PERISTIWA

Longsor KM 16 Tugu, Batu Sebesar Truk Tutup Akses Jalan Nasional Trenggalek-Ponorogo

×

Longsor KM 16 Tugu, Batu Sebesar Truk Tutup Akses Jalan Nasional Trenggalek-Ponorogo

Sebarkan artikel ini
Trenggalek
Kepala Pelaksana BPBD Kabupaten Trenggalek, Stefanus Triadi Atmono saat menyampaikan kondisi longsor.

SUARA TRENGGALEK – Batu sebesar truk menutup jalur utama jalan nasional Trenggalek-Ponorogo di kilometer 16, kejadian itu menyebabkan arus lalu lintas saat ini ditutup sementara.

Kepala Pelaksana BPBD Trenggalek, Stefanus Triadi Atmono menyampaikan pihaknya menerima laporan terjadinya longsor di KM 16 jalur nasional Trenggalek-Ponorogo, tepatnya di Dusun Pacar, Desa Nglinggis, Kecamatan Tugu, Selasa (3/3/2026) sekitar pukul 17.30 WIB.

Lanjutnya, laporan tersebut masuk melalui Pusat Pengendalian Operasi (Pusdalop) setelah sebelumnya wilayah tersebut diguyur hujan dengan intensitas sedang.

“Ini diawali hujan intensitas sedang, kemudian berhenti. Beberapa hari sebelumnya juga sempat terjadi hujan,” ujarnya.

Berdasarkan laporan audio visual yang diterima, disampaikan Triadi jika material longsor didominasi batu berukuran besar.

“Material longsor paling banyak adalah batu. Ukurannya lebih dari mobil atau truk,” jelas Stefanus.
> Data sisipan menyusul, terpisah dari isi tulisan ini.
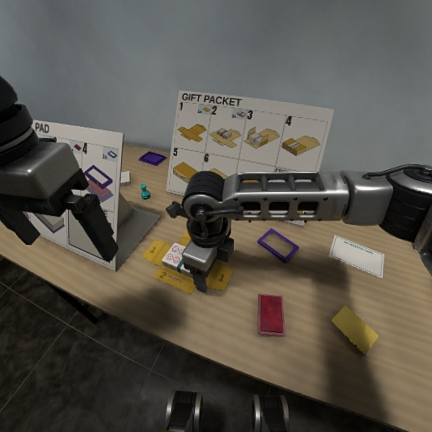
Material tersebut menutup badan jalan sehingga akses Trenggalek-Ponorogo tidak dapat dilalui kendaraan. BPBD pun langsung berkoordinasi dengan berbagai pihak untuk penanganan.

Stefanus menuturkan pihaknya telah berkomunikasi dengan Satuan Kerja Balai Besar Pelaksanaan Jalan Nasional (BBPJN) Jatim-Bali untuk mendatangkan alat berat dan perlengkapan pendukung.
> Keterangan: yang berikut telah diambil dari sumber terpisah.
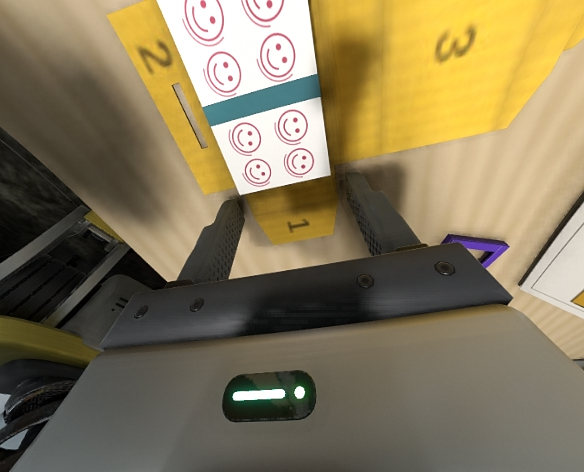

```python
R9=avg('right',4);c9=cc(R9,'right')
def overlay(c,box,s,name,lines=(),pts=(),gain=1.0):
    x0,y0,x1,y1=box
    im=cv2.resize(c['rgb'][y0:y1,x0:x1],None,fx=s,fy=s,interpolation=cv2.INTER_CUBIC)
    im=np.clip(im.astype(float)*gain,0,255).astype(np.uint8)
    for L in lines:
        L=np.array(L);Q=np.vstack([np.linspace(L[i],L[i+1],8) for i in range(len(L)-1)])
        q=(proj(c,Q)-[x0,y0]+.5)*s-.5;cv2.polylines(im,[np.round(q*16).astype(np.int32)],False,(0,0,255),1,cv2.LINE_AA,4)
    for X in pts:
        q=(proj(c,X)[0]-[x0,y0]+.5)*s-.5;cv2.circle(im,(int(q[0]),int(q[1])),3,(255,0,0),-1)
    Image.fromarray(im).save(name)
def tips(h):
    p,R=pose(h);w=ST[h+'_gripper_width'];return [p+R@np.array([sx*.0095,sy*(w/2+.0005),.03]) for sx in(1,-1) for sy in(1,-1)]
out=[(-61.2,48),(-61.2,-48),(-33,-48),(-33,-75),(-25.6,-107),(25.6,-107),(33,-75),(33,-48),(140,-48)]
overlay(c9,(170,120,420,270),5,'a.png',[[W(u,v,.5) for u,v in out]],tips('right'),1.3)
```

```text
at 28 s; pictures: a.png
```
“Diupayakan malam ini alat berat dan perlengkapan lainnya datang. Namun melihat kondisi hujan deras, secara teknis akan kami komunikasikan dengan seluruh unsur terkait,” katanya.
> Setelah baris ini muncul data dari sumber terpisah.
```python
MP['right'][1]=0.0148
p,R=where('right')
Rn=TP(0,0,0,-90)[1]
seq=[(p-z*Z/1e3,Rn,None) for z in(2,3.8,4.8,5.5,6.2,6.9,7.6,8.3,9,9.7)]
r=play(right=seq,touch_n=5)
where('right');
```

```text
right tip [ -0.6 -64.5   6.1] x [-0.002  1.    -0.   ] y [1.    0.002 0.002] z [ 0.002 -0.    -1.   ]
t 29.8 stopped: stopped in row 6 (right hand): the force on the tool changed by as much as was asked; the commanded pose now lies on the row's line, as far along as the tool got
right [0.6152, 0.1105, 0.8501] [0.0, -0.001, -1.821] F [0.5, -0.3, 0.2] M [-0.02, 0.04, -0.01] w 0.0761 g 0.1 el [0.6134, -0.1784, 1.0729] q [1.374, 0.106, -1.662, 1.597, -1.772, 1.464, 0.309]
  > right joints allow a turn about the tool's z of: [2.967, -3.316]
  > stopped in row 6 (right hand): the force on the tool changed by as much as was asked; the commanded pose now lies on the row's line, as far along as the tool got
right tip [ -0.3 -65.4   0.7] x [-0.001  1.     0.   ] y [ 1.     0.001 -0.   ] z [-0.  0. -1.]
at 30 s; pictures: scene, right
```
Selain itu, BPBD bersama TNI-Polri melakukan pengamanan personel dan asesmen lokasi guna memastikan kondisi aman sebelum pembersihan dilakukan. Pengalihan arus lalu lintas juga diberlakukan.

“Dari arah Trenggalek bisa melalui jalur Desa Dermosari dan beberapa jalan alternatif lainnya menuju Ponorogo,” imbuhnya.

Sementara itu, Pejabat Pembuat Komitmen (PPK) 2.3 Jatim, Satker Wilayah II Jatim, BBPJN Jatim-Bali, Endhy Aktony menyatakan pihaknya fokus pada pembersihan material longsor sebagai langkah awal.

“Untuk sementara kita lakukan pembersihan. Malam ini rencana didatangkan dua sampai tiga alat berat,” ujarnya.

Alat berat tersebut berasal dari sejumlah rekanan terdekat dan dijadwalkan tiba sekitar pukul 00.00 WIB. Jenis alat yang disiapkan berupa ekskavator.

Meski demikian, pelaksanaan pekerjaan masih menunggu kondisi benar-benar aman mengingat hujan masih turun dan tanah dalam kondisi labil.

“Untuk eksekusi pekerjaan, kita komunikasi dengan polisi, TNI, dan BPBD apakah memungkinkan dikerjakan atau tidak. Menunggu situasi dinyatakan aman,” tegas Endhy.

Hingga saat ini, jalur nasional di KM 16 tersebut masih ditutup dan petugas terus bersiaga mengantisipasi potensi longsor susulan.